クスクスと笑いながら言った御門先生の言葉を聞いて、ヤミの手が止まる。

「?どうかした?」

「いえ……貴女もプリンセスみたいなことを言うのだと思いまして」

「プリンセス?ああ、ララさんのことね。いつの間に仲良くなったの?」

「別にそんなつもりは……」

照れ隠しなのか、御門先生から目を逸らして再びたい焼きを食べ始めるヤミ。

「そういえば、さっきは流したけど何でこの星に暫く居ることにしたの?」

御門先生がヤミに尋ねる。

「大したことではありません。私的な用事です」

「ふ〜ん…………結城君が理由、かしら?」

御門先生の言葉にピクリと反応するヤミ。

「思った通りね。大方、婚約者候補からの暗殺依頼かしら?」

「……ええ。

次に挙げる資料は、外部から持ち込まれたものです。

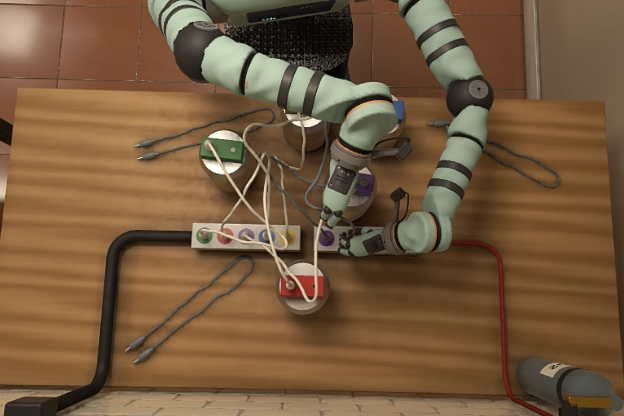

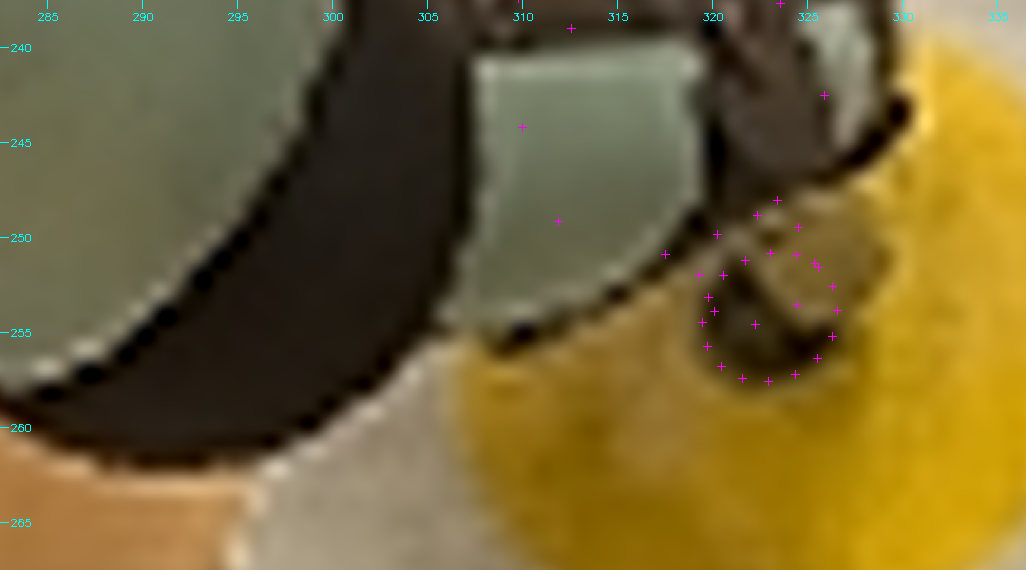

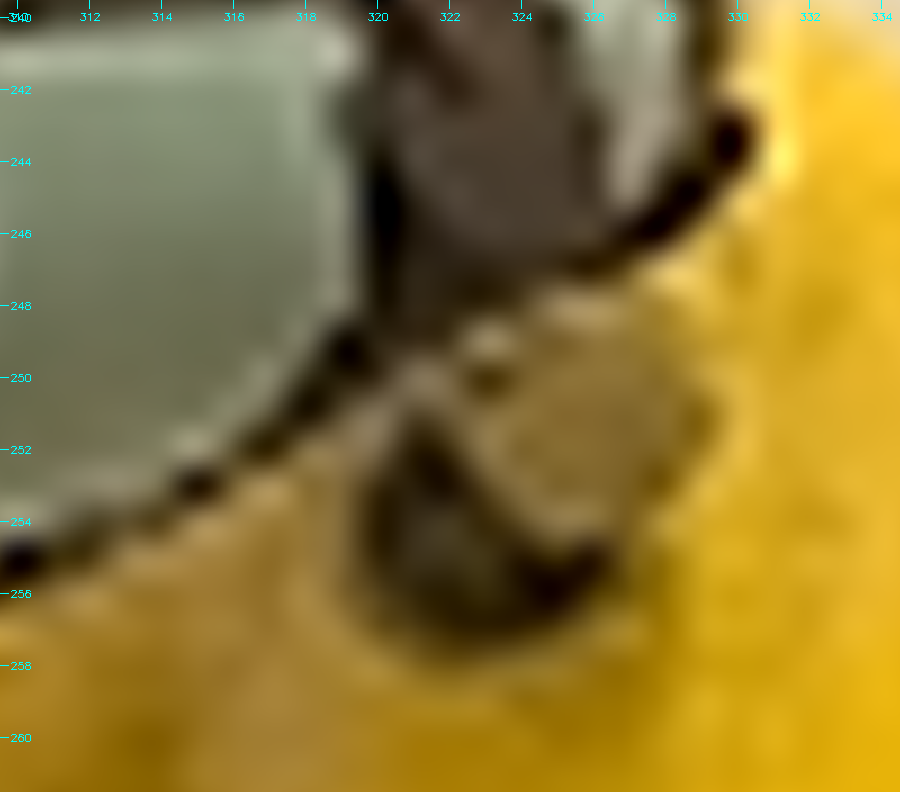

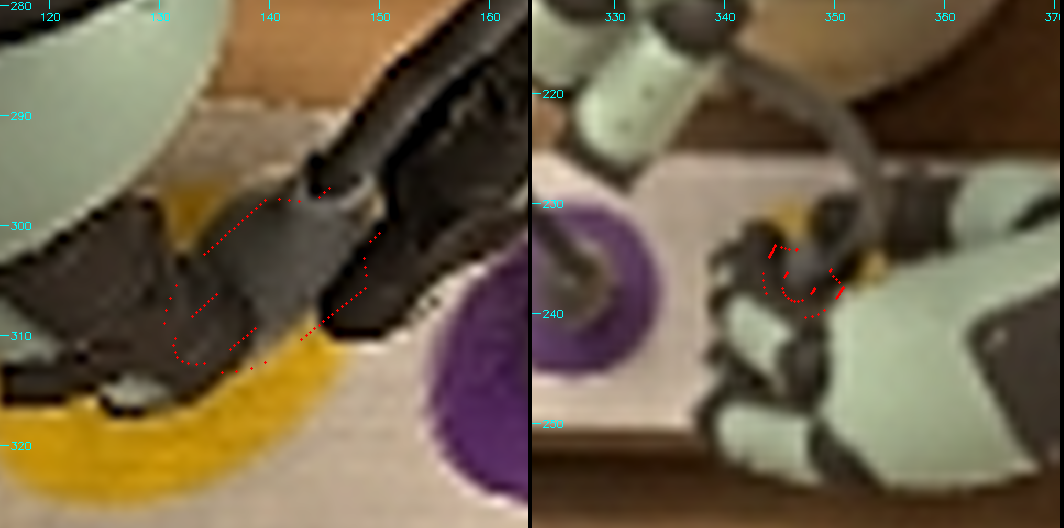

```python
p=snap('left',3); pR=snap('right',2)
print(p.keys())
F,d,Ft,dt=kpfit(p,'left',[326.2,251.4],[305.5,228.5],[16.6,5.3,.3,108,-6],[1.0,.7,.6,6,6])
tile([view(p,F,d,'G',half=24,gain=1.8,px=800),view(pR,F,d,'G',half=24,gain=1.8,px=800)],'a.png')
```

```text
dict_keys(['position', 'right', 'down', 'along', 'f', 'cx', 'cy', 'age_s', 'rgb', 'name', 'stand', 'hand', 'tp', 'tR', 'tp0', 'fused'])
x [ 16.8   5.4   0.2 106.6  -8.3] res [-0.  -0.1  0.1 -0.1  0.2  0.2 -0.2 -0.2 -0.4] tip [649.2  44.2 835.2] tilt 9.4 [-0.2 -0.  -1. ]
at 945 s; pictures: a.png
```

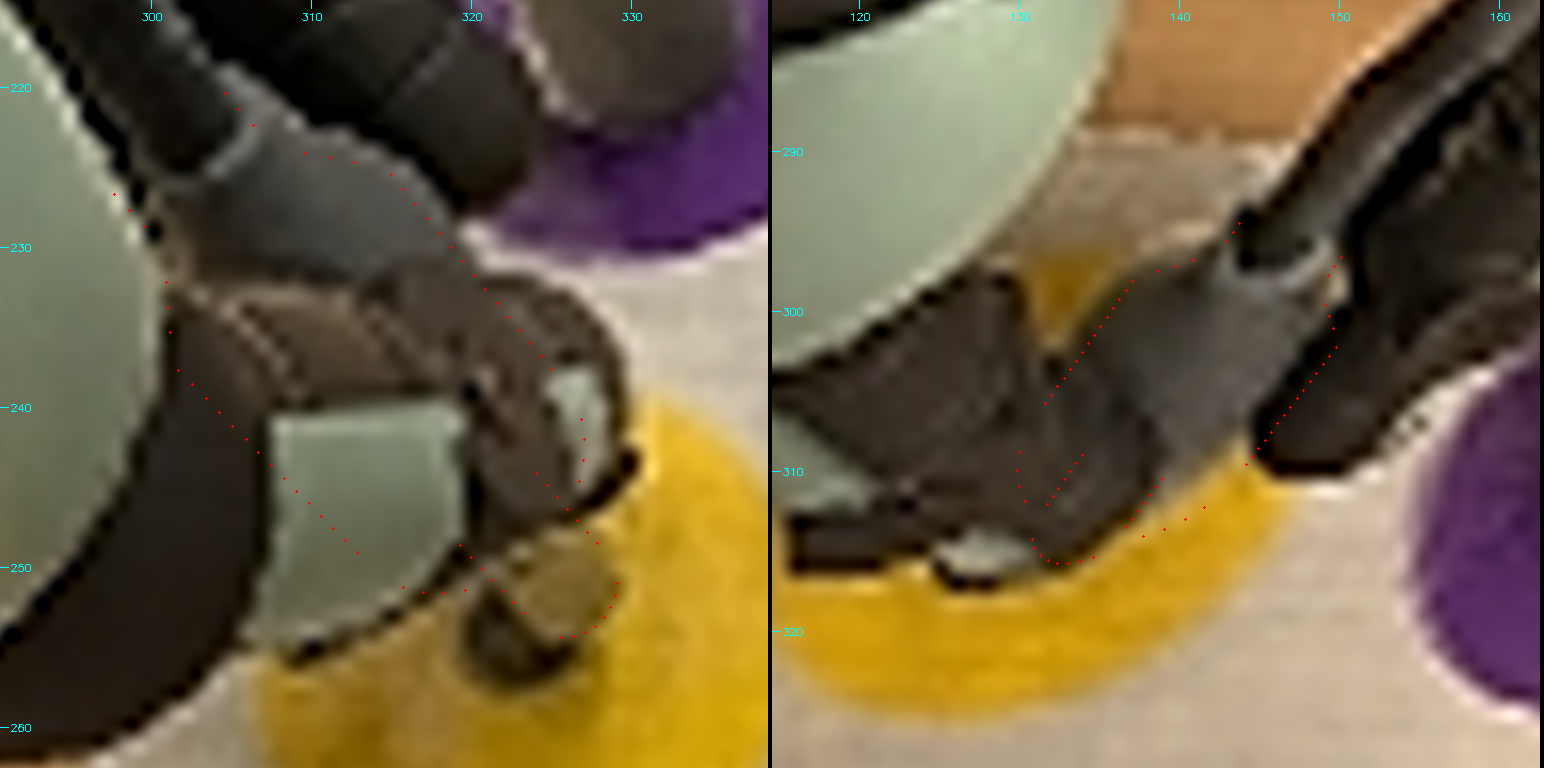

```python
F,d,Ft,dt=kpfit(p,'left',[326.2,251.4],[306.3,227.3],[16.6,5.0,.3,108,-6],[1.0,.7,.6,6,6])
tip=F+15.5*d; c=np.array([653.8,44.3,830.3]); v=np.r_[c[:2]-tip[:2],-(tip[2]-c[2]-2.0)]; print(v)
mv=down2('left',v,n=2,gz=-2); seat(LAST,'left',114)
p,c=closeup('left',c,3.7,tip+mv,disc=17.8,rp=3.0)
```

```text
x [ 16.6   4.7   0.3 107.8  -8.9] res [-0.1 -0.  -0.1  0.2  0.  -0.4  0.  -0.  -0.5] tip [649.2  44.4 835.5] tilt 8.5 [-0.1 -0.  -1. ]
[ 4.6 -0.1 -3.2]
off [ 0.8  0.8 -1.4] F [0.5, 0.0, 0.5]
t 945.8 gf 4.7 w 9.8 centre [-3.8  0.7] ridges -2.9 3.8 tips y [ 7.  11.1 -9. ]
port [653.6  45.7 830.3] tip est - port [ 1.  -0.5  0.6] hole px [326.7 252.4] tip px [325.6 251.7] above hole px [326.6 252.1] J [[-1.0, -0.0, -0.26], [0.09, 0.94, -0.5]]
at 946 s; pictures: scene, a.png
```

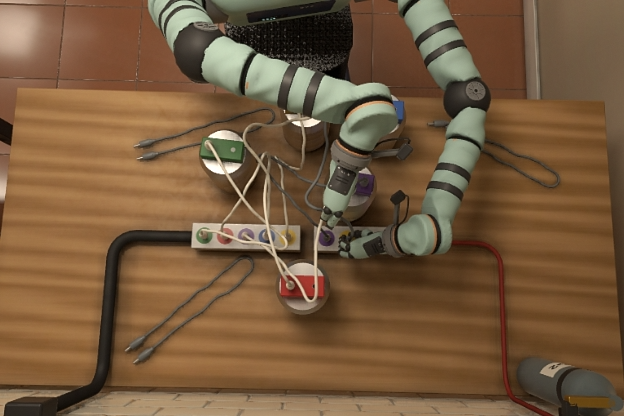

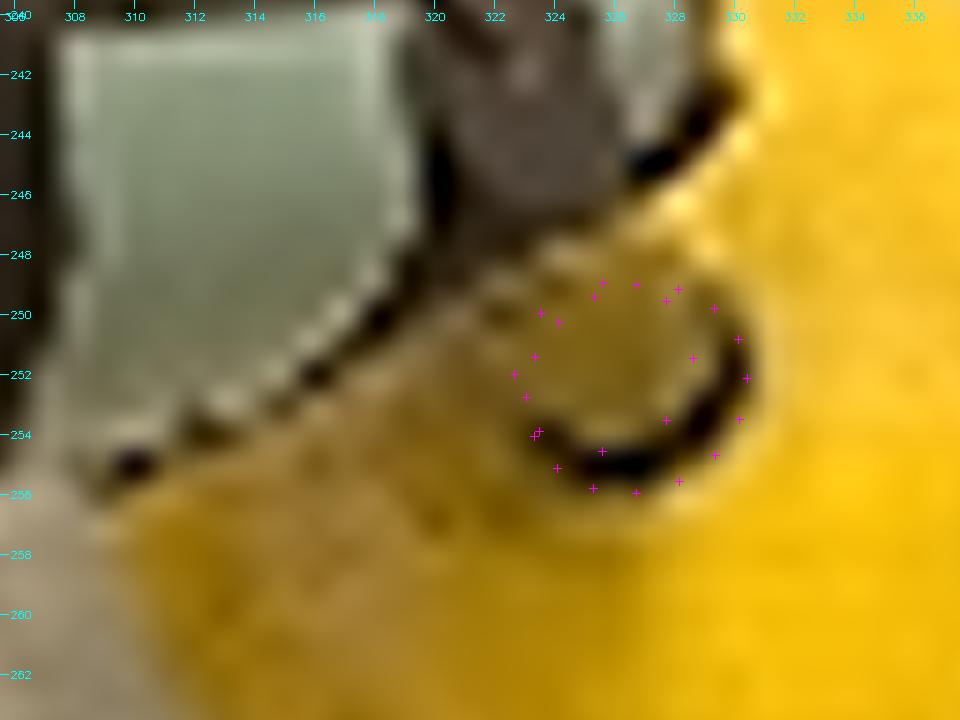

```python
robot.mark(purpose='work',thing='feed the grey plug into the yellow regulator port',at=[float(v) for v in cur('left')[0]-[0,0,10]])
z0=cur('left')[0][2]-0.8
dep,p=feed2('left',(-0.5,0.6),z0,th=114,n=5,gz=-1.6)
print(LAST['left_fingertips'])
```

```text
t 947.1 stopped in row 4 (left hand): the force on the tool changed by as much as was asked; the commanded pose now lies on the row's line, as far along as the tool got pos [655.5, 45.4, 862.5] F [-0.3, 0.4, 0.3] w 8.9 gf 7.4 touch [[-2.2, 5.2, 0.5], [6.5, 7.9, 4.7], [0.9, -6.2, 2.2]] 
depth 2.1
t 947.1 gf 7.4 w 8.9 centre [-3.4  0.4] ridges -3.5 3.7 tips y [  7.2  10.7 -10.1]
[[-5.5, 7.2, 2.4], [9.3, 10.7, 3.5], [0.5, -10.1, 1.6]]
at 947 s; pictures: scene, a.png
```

もっとも、その依頼は白紙に戻りましたが」

隠すことでもない、とヤミは素直に白状する。

「あら?それならどうしてまだ結城君を狙っているの?」

「……私は今まで依頼を失敗したことはありませんでした。だから今回も依頼を完遂する。それだけです」

「ふ〜ん。まっ、そういうことにしておいてあげるわ」

ヤミの返事を聞いた御門先生は満足したのか、ニヤニヤしながらそう答えた。

「……随分と長居してしまいましたね。今日はこの辺りで失礼します」

「はいはい。調子が悪くなったら何時でも来ていいわよ」

それでは、とヤミは頭を下げて保健室を後にした。